Meça suas palavras - e não o corpo do outro

escrito por Rosa


Nós, adultos, somos cheios de frustração. Quando eu digo cheio, eu quero dizer cheio mesmo: até a tampa, transbordando sofrimento. Não tá legal o rolê para a maioria de nós. A gente também acha defeito nos dentes, na barriga, nas estrias, nas rugas. Quando a gente se empodera, acaba conseguindo manter o 'foda-se' ativado a maior parte do tempo - maior parte, ora ou outra o sofrimento sempre consegue atingir uma frestinha que deixamos aberta.
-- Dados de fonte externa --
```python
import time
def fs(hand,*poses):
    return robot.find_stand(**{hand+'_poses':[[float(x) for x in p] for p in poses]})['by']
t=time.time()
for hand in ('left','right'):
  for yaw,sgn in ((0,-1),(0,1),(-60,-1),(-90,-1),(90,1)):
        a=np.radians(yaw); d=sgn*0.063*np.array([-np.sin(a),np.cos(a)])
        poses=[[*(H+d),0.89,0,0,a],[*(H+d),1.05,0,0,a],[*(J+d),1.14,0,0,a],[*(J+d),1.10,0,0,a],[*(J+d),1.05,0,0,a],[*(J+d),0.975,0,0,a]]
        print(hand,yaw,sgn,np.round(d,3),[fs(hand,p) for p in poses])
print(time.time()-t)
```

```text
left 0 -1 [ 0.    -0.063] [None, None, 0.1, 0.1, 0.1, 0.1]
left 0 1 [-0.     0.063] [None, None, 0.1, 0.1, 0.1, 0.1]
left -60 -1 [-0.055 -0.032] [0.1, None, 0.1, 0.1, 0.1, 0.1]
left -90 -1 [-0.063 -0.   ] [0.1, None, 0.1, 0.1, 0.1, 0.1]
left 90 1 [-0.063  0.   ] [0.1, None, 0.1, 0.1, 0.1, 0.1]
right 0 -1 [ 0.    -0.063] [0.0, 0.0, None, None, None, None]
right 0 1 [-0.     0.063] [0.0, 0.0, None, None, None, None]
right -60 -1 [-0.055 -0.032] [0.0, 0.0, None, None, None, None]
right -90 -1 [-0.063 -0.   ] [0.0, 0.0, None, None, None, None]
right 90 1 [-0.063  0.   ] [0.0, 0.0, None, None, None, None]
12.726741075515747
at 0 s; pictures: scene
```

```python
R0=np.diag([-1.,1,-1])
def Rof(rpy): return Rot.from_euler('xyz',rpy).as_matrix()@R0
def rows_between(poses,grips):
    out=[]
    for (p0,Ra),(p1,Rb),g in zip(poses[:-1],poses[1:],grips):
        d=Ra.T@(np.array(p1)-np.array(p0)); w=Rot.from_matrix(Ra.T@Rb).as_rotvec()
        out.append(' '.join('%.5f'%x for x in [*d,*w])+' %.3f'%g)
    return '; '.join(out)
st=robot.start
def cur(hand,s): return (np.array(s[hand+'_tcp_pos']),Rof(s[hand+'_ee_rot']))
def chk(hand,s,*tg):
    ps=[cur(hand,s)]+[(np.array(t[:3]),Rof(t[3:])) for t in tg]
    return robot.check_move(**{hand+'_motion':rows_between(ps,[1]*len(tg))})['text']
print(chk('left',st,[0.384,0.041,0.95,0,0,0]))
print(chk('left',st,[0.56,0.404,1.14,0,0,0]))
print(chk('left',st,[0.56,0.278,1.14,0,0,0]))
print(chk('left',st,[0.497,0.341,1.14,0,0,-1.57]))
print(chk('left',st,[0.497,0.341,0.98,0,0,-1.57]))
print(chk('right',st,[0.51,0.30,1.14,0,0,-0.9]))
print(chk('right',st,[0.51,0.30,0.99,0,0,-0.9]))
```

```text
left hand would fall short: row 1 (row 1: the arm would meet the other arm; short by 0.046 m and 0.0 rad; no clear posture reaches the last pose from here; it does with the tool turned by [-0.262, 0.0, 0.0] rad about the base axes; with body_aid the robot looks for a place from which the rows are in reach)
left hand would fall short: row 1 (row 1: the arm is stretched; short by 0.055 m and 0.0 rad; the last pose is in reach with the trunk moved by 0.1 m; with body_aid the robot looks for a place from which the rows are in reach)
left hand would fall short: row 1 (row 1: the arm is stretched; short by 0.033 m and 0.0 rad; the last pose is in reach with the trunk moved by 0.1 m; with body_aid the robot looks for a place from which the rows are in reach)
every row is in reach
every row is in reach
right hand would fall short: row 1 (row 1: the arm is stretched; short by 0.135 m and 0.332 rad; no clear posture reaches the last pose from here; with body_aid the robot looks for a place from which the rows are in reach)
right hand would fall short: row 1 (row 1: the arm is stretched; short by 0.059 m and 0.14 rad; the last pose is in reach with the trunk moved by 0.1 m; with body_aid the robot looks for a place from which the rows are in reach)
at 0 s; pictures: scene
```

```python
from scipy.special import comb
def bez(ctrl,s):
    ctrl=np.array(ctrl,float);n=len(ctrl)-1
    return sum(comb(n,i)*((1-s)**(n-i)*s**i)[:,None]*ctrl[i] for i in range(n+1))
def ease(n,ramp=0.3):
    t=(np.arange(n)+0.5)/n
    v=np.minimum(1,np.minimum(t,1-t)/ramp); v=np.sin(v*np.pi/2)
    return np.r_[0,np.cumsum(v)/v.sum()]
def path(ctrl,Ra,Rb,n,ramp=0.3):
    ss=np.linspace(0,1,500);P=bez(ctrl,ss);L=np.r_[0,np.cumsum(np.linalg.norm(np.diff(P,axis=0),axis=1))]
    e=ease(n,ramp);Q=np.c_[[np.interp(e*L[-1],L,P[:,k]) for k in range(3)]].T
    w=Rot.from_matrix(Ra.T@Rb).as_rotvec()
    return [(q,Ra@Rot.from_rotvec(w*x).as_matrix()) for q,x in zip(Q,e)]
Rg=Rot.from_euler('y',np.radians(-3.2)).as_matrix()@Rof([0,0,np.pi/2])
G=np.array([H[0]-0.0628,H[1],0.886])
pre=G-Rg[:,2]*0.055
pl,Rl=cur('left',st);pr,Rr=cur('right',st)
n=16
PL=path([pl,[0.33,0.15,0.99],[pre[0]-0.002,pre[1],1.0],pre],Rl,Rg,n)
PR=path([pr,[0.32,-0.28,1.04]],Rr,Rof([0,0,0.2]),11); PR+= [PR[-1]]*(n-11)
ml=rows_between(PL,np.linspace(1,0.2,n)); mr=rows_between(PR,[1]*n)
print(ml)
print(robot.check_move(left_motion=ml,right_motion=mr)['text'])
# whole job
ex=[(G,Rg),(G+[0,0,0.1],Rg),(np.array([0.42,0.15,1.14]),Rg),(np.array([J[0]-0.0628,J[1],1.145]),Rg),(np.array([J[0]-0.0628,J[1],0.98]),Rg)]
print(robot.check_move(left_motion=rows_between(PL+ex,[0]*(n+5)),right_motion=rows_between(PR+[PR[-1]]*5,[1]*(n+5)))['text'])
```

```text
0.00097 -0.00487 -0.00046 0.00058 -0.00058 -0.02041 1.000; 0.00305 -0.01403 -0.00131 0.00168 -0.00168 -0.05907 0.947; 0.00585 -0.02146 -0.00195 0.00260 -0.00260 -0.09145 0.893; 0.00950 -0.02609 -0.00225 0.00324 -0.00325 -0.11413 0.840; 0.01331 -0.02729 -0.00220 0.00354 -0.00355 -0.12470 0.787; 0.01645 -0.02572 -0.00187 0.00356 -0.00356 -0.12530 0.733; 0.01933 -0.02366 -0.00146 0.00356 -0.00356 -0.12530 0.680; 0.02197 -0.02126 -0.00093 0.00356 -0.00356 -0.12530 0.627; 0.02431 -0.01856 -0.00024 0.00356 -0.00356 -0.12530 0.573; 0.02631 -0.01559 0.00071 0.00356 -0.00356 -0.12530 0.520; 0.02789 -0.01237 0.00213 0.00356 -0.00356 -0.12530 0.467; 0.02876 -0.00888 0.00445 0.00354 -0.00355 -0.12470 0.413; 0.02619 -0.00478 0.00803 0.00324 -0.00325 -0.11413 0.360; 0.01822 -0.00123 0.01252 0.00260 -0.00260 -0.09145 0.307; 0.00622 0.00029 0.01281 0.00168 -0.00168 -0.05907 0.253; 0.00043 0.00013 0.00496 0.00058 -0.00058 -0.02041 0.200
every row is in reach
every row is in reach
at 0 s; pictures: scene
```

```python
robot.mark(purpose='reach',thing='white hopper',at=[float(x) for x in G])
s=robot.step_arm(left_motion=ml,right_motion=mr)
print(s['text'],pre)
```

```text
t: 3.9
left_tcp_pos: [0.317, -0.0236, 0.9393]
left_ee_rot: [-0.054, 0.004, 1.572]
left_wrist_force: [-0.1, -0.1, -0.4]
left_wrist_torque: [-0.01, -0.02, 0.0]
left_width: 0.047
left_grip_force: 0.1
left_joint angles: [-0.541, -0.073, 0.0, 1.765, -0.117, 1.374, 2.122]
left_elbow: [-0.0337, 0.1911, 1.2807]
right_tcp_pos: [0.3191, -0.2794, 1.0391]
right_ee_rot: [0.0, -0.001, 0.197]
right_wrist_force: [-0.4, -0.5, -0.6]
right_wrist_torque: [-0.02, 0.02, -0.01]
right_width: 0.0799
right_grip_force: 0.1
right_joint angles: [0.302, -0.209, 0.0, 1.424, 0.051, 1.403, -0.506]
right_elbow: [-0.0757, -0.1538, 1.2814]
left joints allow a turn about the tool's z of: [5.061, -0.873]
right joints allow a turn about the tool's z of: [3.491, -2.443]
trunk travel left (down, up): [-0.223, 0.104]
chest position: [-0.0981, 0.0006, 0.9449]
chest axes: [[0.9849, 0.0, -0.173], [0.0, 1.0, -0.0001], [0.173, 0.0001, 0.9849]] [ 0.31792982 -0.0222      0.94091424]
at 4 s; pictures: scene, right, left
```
Isso já é ruim pra gente que, na maior parte das vezes, temos o corpo estável, decidimos sobre a nossa própria alimentação e rotina de exercícios. É uma merda para nós que já temos uma vida sexual relativamente experiente e alguns causos amorosos para o currículo.


Se tá ruim pra você, imagina para um adolescente. Cara, vocês realmente esquecem o que é ser adolescente. Mas eu convivo com eles, eu não esqueci não. Deixa eu lembrar vocês - mães, pais, primas, tios, tias - como é: dolorido, confuso, difícil, solitário.

Ser adolescente é muito foda. O seu corpo muda muito, o tempo todo, você nem tem tempo de se acostumar e ele já vem com uma novidade. Os hormônios estão a mil (pense numa tpm eterna, basicamente), além disso, por estar em um processo intermediário de vivência (entre a infância e a vida adulta), adolescentes se sentem perdidos e tem autoestima constantemente diminuída por isso.

"MAS EU TENHO CONTA PRA PAGAR, ISSO É PREOCUPAÇÃO REAL": justamente, um adolescente certamente preferiria ter uma conta para pagar do que ter que lidar com a cobrança social que sofre sobre o próprio corpo. Adolescentes tem mais tempo para pensar e por isso mesmo pensam demais em coisas que levam a sofrimento. E quer saber? Eles precisam desse tempo para ruminar a própria existência, que é absolutamente dolorida.



Adolescentes estão descobrindo a sexualidade, e isso não é fácil. Sexo envolve um autoconhecimento que a gente, não raro, deixa para lá e não ensina. Sexo envolve tabu, nudez, envolve o corpo do outro. E a gente desmerece. E a gente não mede palavras sobre o 'cabelo oleoso', a 'cara cheia de espinha', 'o quanto ele engordou'.

Meça suas palavras para todo mundo, porque ninguém é obrigado a ouvir sua opinião, quase sempre repleta de ódio, preconceito e amargura. Mas meça um milhão de vezes antes de dar pitaco na estética de um adolescente: existe um turbilhão de informações agindo naquela cabecinha e  você não tem o direito de enfiar mais uma.


Pelo contrário, elogio, ajude, ampare. além disso, repare bem, apesar de quase sempre desengonçados e descobrindo o próprio estilo, eles são lindos - como só quem está um pouco perdido na vida pode ser.

Ilustrei o post com Confissões de Adolescentes, Anos Incríveis e Curtindo a Vida Adoidado por motivos de: AMO!